Increasingly, I suspect, we think that abortions after the point at which medical progress means the infant might have a viable chance of life outside the womb, are morally questionable. The divide between abortion and infanticide is ever blurrier.

The argument about when life actually begins has always struck me as mildly irrelevant. What matters more, surely, is that abortion terminates the possibility of life (assuming the pregnancy proceeds in full health) and that, accordingly, even those abortions carried out as early in the process as possible are, rationally speaking, different in degree not kind to those abortions most of us consider ethically abhorrent.

The law’s concerns are different. The law is concerned with regulating a practice that would, if it were illegal, be driven underground. Legal abortion makes abortion safer; it also probably makes it less rare. It’s comparable to, if also more complicated than, the arguments about drug use or prostitution.

Even if one accepts – with whatever degree of reluctance – that abortion should be legal it does not follow that all abortions, even in the first trimester, are created equal. Moreover, there’s a difference between the particular and the general. That is, an individual may have a compelling reason for aborting a fetus diagnosed with Down Syndrome; the consequences of a society-wide trend to aborting all (or almost all) such supposedly “non-perfect” fetuses are more morally troubling. (What comes next?) Something similar might be said of sex-selective abortion.

And what of repeat abortions? Approximately one third of abortion procedures in the UK are carried out on women who have previously terminated a pregnancy. The figure is reckoned to be even higher in the United States. In some cases these abortions are the result of contraceptive-failure. Often they are not.

It might be stretching the argument to claim that there are large numbers of women for whom abortion is just another form of contraception but is there a difference  – morally, not legally – between a first abortion a fifth termination? I think there must be even if I also think it’s impossible to craft laws that make this kind of distinction.

Again, the fact that something is – or should be – legal is not the same as condoning that act. There are things that can be legal but ethically dubious. One abortion might be unfortunate; repeat abortions can look more like some kind of callous carelessness. The former can be forgiven by many people (if often reluctantly) the latter circumstance is a different matter even if, again, the general trend is more horrifying than any particular individual case may be. It’s a kind of failure.

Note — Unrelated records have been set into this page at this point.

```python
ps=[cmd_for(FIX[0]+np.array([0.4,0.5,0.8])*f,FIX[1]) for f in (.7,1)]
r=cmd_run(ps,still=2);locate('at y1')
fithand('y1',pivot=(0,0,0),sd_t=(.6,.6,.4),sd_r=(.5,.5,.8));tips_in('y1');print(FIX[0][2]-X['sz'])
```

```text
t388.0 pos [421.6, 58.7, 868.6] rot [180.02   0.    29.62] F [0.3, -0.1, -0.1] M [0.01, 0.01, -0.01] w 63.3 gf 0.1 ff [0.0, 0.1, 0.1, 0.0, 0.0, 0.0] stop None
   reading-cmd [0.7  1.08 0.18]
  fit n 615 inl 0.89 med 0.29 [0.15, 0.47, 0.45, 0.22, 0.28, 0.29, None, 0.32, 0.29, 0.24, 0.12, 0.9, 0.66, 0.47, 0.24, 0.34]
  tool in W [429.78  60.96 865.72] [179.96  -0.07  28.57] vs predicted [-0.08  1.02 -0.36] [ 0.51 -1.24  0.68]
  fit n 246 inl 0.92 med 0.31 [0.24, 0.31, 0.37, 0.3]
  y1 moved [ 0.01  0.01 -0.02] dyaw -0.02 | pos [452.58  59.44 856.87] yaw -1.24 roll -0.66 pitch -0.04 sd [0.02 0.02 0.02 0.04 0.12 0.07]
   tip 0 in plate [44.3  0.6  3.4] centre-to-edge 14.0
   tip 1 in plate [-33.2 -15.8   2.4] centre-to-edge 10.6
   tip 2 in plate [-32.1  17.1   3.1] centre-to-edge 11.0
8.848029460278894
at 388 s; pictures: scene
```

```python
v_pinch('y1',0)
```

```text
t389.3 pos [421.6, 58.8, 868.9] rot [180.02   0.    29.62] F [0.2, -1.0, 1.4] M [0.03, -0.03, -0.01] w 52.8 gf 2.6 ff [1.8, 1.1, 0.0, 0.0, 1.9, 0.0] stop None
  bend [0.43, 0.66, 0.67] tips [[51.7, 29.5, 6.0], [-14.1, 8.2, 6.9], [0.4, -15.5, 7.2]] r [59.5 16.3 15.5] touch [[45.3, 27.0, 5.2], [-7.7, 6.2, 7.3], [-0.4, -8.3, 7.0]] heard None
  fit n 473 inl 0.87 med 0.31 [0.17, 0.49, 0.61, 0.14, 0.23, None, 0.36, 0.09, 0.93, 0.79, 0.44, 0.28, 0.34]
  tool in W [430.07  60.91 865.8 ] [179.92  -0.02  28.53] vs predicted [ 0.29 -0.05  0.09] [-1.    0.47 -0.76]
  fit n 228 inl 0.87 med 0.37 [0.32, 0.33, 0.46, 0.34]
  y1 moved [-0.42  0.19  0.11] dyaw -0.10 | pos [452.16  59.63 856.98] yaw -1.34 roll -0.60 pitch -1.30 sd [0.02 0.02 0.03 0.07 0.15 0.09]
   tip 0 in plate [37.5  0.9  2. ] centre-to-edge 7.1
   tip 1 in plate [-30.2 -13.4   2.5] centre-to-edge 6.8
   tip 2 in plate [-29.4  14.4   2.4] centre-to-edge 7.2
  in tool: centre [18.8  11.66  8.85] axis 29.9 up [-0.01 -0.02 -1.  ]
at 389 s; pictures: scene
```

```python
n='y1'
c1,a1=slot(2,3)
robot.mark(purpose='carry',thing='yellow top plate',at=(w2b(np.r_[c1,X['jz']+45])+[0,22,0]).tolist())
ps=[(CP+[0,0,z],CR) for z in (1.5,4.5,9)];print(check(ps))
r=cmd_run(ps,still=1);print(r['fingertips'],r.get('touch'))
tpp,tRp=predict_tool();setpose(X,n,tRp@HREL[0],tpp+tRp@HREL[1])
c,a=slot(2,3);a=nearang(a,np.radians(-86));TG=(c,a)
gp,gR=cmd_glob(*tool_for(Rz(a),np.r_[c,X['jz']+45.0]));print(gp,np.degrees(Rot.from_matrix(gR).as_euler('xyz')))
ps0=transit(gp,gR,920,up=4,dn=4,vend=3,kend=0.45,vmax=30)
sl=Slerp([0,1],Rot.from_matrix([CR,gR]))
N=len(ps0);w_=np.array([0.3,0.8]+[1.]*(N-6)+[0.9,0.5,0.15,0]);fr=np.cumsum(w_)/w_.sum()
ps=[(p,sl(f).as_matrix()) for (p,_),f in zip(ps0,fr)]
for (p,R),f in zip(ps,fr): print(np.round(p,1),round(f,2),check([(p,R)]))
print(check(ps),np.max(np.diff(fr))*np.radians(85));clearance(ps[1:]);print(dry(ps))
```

So there are extremists on both sides of these arguments even if, in general, the press (in both the UK and the USA) tends to suggest that only one side is extreme. In part that’s because there are more anti-abortion-in-all-cases campaigners than there are any-abortion-is-fine-and-what’s-your-problem? campaigners on the other. But it’s also the case that one extreme is generally considered more beyond the pale than the other.

Which, of course, is why politicians prefer to avoid talking about these issues.